Ich ließ Bohème hinter mir und wandte mich dem Schreiben eines neuen Stücks zu. Eine Antwort, dachte ich damals, auf all diese puccinische Sentimentalität. Aber wenn ich zu Mimi und Rodolfo zurückkomme, sehe ich, dass dieses Stück – das sich als mein Durchbruch erwiesen hat, Shopping and Fucking – alle möglichen Parallelen zu Bohème aufweist: eine Gruppe von Mitbewohnern, die darum kämpfen, ihre Rechnungen zu bezahlen; die Ankunft eines unruhigen, aber letztendlich dem Untergang geweihten Neuankömmlings; die schwebende Präsenz des älteren Mannes mit Geld. Wenn Sie Zeit damit verbringen, ein Stück zu proben – sei es ein Schauspiel oder eine Oper – prägen sich dessen Form und Motive in Ihr Gedächtnis ein. Kein Wunder also, wenn die Geister von Bohème Shopping and Fucking bewohnen, auch wenn ich mir dessen beim Schreiben nicht bewusst war.

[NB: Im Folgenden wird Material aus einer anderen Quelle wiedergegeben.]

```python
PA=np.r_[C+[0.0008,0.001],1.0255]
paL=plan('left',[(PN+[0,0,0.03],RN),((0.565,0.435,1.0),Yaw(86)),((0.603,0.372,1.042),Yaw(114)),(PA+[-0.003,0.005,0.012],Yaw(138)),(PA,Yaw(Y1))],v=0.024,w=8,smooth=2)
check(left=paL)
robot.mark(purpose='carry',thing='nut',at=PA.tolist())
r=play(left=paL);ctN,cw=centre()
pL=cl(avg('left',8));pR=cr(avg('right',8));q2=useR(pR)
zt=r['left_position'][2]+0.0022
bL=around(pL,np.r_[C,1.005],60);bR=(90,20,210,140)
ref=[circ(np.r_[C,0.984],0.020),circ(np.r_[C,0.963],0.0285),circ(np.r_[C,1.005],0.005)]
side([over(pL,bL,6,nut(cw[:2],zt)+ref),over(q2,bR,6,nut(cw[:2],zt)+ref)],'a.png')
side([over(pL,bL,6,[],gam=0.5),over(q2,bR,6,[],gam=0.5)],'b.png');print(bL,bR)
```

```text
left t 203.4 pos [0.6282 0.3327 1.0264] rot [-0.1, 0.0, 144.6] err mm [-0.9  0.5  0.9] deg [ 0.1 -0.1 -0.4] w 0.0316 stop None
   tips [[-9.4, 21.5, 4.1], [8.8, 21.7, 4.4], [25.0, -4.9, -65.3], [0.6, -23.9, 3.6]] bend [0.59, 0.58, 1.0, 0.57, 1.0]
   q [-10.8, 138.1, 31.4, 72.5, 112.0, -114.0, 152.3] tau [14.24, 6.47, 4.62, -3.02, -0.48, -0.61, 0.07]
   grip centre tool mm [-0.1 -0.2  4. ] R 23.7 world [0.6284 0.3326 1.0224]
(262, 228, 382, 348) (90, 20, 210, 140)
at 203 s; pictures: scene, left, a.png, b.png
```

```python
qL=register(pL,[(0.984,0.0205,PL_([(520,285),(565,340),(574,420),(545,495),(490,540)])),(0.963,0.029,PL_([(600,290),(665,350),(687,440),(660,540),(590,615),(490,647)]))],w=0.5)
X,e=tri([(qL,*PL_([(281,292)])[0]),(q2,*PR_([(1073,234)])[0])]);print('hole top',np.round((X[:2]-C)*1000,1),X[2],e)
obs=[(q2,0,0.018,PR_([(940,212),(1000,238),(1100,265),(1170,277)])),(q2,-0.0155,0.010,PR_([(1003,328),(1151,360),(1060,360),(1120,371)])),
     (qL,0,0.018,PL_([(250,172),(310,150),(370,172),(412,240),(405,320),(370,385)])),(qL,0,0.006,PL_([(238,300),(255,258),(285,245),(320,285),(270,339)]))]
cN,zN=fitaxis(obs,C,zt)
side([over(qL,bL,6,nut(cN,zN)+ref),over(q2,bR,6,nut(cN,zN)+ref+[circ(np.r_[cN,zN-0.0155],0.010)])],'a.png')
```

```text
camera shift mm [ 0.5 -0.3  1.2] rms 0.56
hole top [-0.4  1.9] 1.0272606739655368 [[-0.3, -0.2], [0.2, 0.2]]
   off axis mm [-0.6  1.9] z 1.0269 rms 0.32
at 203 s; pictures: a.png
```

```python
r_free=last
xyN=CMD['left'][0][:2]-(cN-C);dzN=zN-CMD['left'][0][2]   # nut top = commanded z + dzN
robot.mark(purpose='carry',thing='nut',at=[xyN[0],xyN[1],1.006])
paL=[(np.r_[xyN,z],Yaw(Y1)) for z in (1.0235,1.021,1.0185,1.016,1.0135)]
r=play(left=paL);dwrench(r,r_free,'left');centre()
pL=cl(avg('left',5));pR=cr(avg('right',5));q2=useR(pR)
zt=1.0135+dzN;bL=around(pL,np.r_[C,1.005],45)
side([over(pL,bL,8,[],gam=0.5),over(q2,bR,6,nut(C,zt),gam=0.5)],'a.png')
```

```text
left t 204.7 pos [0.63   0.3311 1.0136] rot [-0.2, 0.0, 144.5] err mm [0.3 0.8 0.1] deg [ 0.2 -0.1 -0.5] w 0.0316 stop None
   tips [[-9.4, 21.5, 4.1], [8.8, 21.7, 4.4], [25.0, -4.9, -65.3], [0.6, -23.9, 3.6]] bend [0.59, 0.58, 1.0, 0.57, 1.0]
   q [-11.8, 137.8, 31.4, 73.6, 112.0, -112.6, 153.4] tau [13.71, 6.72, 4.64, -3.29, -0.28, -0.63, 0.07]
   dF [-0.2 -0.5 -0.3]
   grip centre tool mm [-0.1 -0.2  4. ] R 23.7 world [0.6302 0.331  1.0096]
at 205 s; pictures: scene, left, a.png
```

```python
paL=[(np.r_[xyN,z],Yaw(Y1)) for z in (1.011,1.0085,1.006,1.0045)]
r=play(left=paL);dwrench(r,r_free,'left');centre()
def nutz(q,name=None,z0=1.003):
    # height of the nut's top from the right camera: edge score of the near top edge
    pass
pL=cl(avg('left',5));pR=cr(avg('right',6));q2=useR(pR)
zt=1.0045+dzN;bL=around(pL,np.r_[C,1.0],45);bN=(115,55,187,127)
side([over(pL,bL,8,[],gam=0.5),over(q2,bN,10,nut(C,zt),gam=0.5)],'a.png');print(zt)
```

Text und Arrangement für unsere neue Bohème stammen von Philip Lee, unserer Mimi, und unserem musikalischen Leiter David Eaton. Es reduziert das Stück auf vier Hauptfiguren, ein schwules Paar, eine heterosexuelle, während sie navigieren, wie sie sich verlieben und entlieben und schließlich mit der Sterblichkeit konfrontiert werden. Unser frühes Preview-Publikum lacht bereitwillig über die komischen Momente, aber am Ende des Abends hört man Schluchzen, und als die Hauslichter angehen, sehe ich, dass ich von Tränen in den Augen umgeben bin. Meine eigenen sind deutlich feucht. Vielleicht liegt es an der Intimität des Veranstaltungsortes, vielleicht bin ich im Laufe der Zeit weicher geworden. Ich habe immer noch den Verdacht, dass Puccini sentimental und manipulativ ist – aber La Bohème berührt mich jetzt zutiefst. Ich warte, bis das Publikum gegangen ist und sitze schluchzend allein im Theater.